Your post is chalk full of this kind of "fog babble" from your wife... and your brother is right. Sometimes you can wait it out and the WS (wayward spouse) might eventually pull her head out of her hindquarters. The best technique for doing that IMO, is described in Surviving An Affair by Harley. See also his Marriagebuilders website.

 

The thing I like best about Harley's method is that it prepares you emotionally for either eventuality, reconciliation or divorce. You might also read through a copy of Love Must Be Tough by Dobson and Divorce Busting by Weiner-Davis.

 

Thanks! I'll check all those resources out.
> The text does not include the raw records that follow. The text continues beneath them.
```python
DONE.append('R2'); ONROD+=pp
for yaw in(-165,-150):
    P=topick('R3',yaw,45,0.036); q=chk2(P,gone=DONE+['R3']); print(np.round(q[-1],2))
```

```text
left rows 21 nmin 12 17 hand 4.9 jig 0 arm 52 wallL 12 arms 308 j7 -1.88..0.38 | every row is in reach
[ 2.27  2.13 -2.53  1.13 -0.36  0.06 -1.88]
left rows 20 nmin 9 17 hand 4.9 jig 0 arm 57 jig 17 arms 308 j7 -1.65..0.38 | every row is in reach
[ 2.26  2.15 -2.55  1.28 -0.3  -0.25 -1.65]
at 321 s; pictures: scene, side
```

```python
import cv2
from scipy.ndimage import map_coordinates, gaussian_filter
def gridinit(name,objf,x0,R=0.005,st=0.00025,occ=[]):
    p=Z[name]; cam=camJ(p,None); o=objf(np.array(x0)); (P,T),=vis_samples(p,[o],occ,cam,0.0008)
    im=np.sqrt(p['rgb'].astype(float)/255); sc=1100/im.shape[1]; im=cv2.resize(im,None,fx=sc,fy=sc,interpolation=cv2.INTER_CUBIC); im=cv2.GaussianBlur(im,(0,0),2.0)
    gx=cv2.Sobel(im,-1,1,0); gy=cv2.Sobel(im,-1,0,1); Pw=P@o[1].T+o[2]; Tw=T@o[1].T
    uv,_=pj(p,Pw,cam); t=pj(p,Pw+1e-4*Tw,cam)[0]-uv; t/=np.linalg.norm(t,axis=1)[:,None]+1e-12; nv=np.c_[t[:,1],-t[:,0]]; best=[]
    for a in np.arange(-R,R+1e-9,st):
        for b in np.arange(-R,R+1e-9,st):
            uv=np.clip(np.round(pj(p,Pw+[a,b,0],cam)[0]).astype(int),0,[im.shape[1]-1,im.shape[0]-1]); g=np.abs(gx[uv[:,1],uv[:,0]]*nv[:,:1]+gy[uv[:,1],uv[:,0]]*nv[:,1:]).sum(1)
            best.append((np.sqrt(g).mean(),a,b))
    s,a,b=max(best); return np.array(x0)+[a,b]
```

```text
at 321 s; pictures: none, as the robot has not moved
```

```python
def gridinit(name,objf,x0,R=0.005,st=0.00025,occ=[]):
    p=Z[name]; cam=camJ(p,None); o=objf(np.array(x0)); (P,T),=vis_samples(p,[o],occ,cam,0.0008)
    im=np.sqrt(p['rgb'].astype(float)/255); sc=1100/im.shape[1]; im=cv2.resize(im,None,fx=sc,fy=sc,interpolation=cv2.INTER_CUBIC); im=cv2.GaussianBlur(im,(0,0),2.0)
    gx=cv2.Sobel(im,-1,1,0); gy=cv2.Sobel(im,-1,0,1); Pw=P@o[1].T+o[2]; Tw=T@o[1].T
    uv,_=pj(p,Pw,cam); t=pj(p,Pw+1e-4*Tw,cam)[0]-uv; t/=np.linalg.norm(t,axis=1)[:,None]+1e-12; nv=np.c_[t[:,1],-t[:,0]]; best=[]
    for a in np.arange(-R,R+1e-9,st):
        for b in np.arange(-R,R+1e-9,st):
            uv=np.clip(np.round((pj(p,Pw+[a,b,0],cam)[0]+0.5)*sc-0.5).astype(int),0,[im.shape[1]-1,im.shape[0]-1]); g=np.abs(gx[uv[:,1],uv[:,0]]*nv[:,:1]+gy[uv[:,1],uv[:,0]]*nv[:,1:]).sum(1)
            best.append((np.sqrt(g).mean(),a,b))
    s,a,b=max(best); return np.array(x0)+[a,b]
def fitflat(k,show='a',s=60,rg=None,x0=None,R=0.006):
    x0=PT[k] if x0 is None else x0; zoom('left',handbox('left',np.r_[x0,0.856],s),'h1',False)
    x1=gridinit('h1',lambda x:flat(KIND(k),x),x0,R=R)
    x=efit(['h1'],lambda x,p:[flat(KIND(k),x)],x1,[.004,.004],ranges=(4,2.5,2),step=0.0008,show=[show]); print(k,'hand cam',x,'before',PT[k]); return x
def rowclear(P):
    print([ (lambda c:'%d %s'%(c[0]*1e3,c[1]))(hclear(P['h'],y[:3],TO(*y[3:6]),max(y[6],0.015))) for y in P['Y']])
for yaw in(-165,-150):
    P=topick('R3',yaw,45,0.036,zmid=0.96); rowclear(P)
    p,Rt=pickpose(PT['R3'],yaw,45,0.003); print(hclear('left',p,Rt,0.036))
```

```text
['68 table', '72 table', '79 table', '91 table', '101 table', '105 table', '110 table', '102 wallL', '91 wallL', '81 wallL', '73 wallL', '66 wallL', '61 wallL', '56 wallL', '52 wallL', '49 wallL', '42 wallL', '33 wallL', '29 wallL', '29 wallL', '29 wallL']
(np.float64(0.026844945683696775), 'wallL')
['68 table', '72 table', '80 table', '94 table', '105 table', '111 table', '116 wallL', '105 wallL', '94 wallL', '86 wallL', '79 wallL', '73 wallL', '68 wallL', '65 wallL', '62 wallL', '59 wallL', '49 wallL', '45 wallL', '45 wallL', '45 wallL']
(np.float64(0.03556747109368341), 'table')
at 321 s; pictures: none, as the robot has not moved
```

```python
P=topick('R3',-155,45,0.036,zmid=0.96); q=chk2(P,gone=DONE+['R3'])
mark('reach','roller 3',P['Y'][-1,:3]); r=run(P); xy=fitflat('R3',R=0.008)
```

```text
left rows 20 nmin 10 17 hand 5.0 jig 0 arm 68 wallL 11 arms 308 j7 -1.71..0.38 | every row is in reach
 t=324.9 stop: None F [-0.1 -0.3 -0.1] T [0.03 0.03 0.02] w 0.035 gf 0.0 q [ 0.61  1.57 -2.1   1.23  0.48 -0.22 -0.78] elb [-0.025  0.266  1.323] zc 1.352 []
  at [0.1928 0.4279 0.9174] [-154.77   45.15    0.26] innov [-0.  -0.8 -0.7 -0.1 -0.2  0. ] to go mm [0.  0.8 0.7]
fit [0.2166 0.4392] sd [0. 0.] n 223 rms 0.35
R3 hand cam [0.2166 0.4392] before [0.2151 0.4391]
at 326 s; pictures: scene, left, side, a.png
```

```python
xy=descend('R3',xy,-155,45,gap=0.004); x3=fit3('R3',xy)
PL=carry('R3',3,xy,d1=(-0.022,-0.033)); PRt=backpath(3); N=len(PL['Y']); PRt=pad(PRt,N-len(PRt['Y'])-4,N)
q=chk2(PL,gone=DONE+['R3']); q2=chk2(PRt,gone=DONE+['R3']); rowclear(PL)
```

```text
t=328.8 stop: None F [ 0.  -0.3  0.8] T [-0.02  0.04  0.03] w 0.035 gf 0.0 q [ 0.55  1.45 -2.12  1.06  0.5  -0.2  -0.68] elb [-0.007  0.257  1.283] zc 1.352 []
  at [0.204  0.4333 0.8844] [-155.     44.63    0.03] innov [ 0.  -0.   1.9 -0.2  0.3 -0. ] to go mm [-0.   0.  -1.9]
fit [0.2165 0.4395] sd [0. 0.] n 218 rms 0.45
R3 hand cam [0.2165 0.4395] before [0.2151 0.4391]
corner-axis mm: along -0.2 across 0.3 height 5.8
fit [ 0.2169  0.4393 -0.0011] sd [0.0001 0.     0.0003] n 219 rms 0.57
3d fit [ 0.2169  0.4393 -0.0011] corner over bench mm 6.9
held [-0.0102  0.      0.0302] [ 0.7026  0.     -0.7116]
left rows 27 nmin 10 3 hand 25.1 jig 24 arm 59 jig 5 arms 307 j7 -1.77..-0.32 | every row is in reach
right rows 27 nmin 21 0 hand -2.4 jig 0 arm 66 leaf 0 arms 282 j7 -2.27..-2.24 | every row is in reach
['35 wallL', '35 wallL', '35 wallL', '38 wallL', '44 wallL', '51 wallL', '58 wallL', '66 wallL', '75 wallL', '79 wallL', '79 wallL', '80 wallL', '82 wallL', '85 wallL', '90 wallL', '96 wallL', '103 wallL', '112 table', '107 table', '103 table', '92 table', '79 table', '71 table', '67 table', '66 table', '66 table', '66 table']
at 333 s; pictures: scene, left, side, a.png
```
And you're right, I have felt like she's in a fog of depression and whatever else...but it's clear at this point that she's hearing very little and has made up her mind. As I alluded to in my last post, she basically did the same thing with her last relationship. I'm thinking that maybe she does this, but then stays with the "new" person as a way of justifying what she did to the last person. As if, if it lasts long enough, it was OK to do what she did.

 

Now... it's TOTALLY your call if you want to attempt recovery of the marriage. You're in the driver's seat on that. If you want to walk away, you're within your rights to do so. No one should feel obligated to take a cheating spouse back. So, give it some thought.

 

Well, I don't feel as if it's my call. She's the one who has resisted reconciliation, while I, even though I've been cheated on, have been the one making the appointments with counseling, etc. I have been the one making every effort to try and save things...she has effectively done nothing.

 

I think your plan to leave town is a bit of a knee-jerk reaction though. Realistically, it doesn't matter where you live in terms of your STBXW's visitation. She's bound to get at least some visitation with your son and when she has him with her, she'll do as she pleases. Your presence or lack thereof in the same town won't change that. It's better for BOTH of those boys if you and their mother can co-parent effectively without overt malice.

 

That's the problem--I know myself, and I know what it takes for me to heal from a tough situation, and that is typically removing myself from any reminder of it, at least for a while. She has agreed to let me have him a majority of the time, and understands why I would want to leave. I know myself--I tend to hold grudges and I don't want to become consumed thinking about her, where she is, who this guy is, what I'd like to do to him, etc. It's better for me to have some space. It's funny, that's something that cheating spouses always seem to ask for, but when the hurt spouse asks for it, they get the guilt trip about "doing what's best for the kids." Why didn't she do what was best for the kids, and upon deciding that she didn't want to be with me anymore, speak up before she went out and cheated? She told the counselor that she didn't go out looking for a relationship...that it was just a chance meeting that grew into something else. That's just her way though--she can't get out of a difficult emotional situation without a crutch. Quite sad the more I think about it.

 

You know, I still have a close relationship with my step-father and he and my mother have been divorced for almost 30 years. It's possible that you can protect your son's relationship with his brother and continue to provide a stable male influence in your step-son's life as well. ;)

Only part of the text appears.